带CRUD操作的RW锁

I'm not sure if I'm approaching this right, the idea is to have concurrency while reading but lock only when it's writing or updating or deleting.

type Data struct {
    sync.RWMutex
    fooMap map[string]Foo
}

func (d *Data) AddFoo(foo Foo) {
    d.Lock()
    defer d.Unlock()

    d.fooMap[foo.getName()] = foo
}

func (d *Data) GetFoo(name string) Foo {
    return d.fooMap[name]
}

func (d *Data) RemoveFoo(name string) Foo {
    d.Lock()
    defer d.Unlock()

    var foo = self.fooMap[name]
    if foo != nil {
        delete(d.fooMap, name)
    }
    return foo
}

func (d *Data) HasFoo(name string) bool {
    return d.fooMap[name] != nil
}

Looking for an efficient approach where I don't block when I'm reading from the dictionary but block only in AddFoo and RemoveFoo methods.

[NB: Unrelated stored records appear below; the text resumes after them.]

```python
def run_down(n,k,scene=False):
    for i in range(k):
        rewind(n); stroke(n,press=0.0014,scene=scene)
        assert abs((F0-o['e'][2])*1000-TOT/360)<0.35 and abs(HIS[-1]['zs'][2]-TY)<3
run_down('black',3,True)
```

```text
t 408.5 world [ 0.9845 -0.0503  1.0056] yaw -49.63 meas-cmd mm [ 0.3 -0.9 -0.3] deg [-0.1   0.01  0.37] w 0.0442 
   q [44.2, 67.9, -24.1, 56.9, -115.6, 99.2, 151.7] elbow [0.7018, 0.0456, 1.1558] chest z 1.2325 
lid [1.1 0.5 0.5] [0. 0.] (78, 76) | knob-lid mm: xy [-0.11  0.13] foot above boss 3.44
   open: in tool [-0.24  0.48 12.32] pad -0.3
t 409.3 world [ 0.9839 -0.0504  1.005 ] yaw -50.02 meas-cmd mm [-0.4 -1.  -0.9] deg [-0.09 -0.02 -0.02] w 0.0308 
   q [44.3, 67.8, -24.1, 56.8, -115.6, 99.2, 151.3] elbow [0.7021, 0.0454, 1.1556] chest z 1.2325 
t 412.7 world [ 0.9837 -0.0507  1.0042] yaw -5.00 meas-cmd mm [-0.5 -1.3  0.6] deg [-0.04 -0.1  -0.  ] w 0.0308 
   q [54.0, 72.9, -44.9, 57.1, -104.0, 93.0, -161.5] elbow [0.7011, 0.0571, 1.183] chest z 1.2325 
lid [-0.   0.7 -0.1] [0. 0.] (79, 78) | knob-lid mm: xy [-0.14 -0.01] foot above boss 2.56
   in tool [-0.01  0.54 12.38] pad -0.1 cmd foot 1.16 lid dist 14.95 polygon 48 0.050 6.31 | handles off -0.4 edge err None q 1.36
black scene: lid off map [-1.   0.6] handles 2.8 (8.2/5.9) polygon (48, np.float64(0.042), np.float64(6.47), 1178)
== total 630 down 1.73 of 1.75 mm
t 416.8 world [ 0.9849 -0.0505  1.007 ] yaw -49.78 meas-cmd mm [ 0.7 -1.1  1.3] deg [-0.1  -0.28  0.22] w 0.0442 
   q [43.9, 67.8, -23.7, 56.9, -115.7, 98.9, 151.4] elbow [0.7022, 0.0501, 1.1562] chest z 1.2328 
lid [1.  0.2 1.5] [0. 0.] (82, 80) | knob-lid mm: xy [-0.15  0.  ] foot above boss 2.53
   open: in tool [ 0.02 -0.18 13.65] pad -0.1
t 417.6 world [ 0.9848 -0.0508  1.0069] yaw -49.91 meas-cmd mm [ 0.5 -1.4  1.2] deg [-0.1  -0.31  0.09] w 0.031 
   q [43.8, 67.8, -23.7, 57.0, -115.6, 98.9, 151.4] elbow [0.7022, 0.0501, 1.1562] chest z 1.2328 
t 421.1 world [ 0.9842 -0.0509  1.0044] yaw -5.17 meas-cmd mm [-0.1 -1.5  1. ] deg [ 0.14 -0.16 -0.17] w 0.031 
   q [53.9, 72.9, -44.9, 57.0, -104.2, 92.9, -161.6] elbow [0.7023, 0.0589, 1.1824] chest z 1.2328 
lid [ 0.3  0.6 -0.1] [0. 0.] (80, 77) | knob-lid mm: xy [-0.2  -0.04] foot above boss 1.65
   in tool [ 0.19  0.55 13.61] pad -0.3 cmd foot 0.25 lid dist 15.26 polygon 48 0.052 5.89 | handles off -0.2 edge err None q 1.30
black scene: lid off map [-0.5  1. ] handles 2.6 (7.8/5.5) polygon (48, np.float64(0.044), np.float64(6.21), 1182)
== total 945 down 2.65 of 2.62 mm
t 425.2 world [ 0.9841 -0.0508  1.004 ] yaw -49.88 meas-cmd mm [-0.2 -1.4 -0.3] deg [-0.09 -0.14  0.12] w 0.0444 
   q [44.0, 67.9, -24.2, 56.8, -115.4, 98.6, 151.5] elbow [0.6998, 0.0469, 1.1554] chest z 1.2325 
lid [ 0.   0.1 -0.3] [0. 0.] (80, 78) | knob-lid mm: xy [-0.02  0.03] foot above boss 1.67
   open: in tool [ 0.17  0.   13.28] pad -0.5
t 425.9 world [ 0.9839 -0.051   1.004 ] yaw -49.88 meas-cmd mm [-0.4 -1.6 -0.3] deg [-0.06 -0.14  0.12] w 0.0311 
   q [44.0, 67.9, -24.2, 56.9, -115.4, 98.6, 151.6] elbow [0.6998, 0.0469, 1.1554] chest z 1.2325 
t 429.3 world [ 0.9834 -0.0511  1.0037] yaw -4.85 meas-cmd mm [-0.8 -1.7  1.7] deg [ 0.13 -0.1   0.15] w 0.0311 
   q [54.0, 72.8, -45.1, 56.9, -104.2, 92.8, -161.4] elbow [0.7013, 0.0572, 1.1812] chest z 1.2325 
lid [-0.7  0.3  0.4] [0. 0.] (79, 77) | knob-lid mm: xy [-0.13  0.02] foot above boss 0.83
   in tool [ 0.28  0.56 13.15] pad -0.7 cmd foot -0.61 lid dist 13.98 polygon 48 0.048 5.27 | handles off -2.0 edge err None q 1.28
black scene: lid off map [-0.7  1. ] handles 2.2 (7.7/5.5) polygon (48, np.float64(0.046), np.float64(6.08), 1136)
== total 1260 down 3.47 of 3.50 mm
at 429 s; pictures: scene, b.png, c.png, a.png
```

Edit The context is slightly different, the code will not be executed by goroutines but will be used on a server where I've tons of concurrent requests going on.

Edit 2 In case of two maps

type Data struct {
    sync.RWMutex
    BarMutex sync.RWMutex{}
    fooMap map[string]Foo
    barMap map[string]Bar
}

// for Foo
func (d *Data) AddFoo(foo Foo) {
    d.Lock()
    defer d.Unlock()

    d.fooMap[foo.getName()] = foo
}

func (d *Data) GetFoo(name string) Foo {
    return d.fooMap[name]
}

// for Bar
func (d *Data) AddBar(bar Bar) {
    d.BarMutex.Lock()
    defer d.BarMutex.Unlock()

    d.barMap[bar.getName()] = bar
}

func (d *Data) GetBar(name string) Bar {
    d.BarMutex.RLock()
    defer d.BarMutex.RUnlock();
    return d.barMap[name]
}

Adding some more methods.

the code will not be executed by goroutines but will be used on a server where I've tons of concurrent requests

If they're concurrent, they're in goroutines - for example, if you're using the net/http server, every request is in its own goroutine. There are no other concurrency mechanisms, so if you've got concurrency, you're using goroutines, even if your code doesn't explicitly start them.

You can't "block only in AddFoo and RemoveFoo methods"; that's not how synchronization works. If you share data, you will have to acquire a lock for reads, and you will block on some reads if they happen concurrently to writes. If you don't acquire a lock for reads, you have a race condition.

func (d *Data) GetFoo(name string) Foo {
    d.RLock()
    d.RUnlock()
    return d.fooMap[name]
}

The alternative would be to share memory by communicating. This is a more complex refactor and there are many ways of doing it depending on your specific needs; it's not something I could offer a solution for based on a "Foo" type generic example.